I decided that the first stage should be automating the Z axis, as this would allow me to keep using the quill to drill holes and do basic milling while the rest of the z axis was in pieces, or not working.


I planned to pull things apart, take measurements, reassemble the mill and then make the parts to refit. I had to develop a method to hold the NEMA34 frame motors, and transmit power from the motor to the Z lead screw. I researched the option of using  a ballscrew, and after much deliberating, I chose to simply drive the  crank handle with a toothed or ‘timing’ belt.

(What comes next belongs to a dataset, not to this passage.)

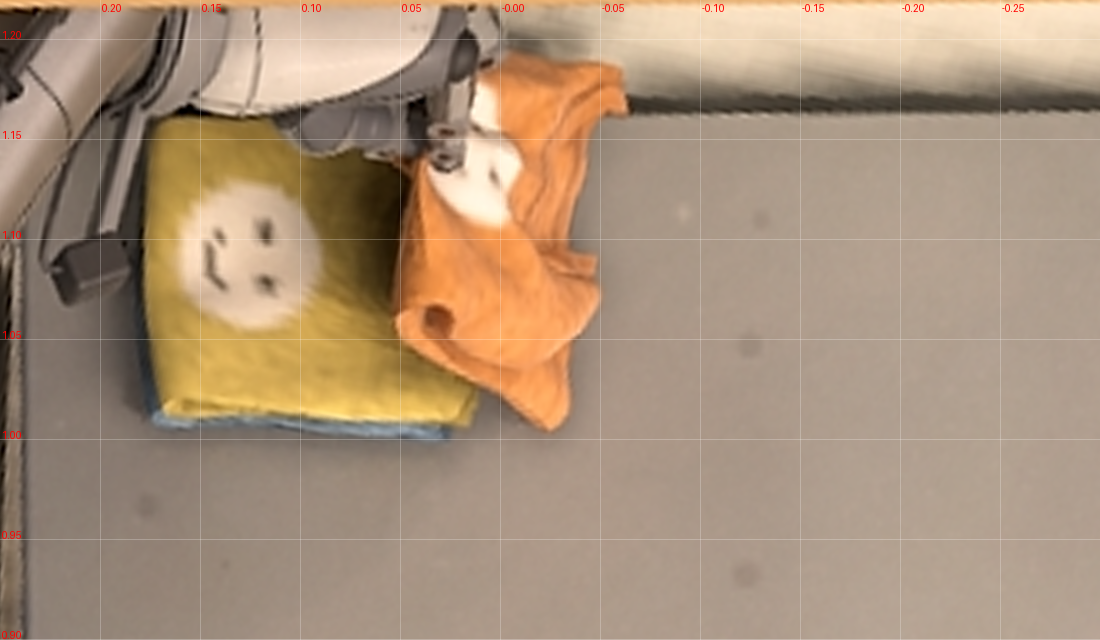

I started by measuring the motor and cutting a circular pocket for the motor boss with a rotary table, then drilled M6 holes and put heli-coils in the aluminium plate for the motor to anchor into.

Automating the Z axis.

Cutting the motor boss from 100 x 12mm Aluminium plate, 125 mm length.




After drilling, tapping and inserting M6 heli-coils, I fixed the servo motor to the motor mounting plate.

The next step was to fix another plate to the motor mount to make stand offs. I made this out of scrap that was big enough

After fixing the two parts together, I added some gussets for extra strength incase the motor pulled too hard and snapped the M6 cap screws.


I purchased a XL10 pulley, and bored it to 1/2” and cut a 4mm keyway to suit. (Yes, that is right, an imperial size motor shaft with metric keyway!- go figure?)

I purchased an XL26 pulley and bored it to 17mm to suit the Z axis shaft. I also counter-bored and tapped an M6 thread for two opposing M6 x 30 socket head cap screws, which fit perfectly to clamp the pulley to the shaft.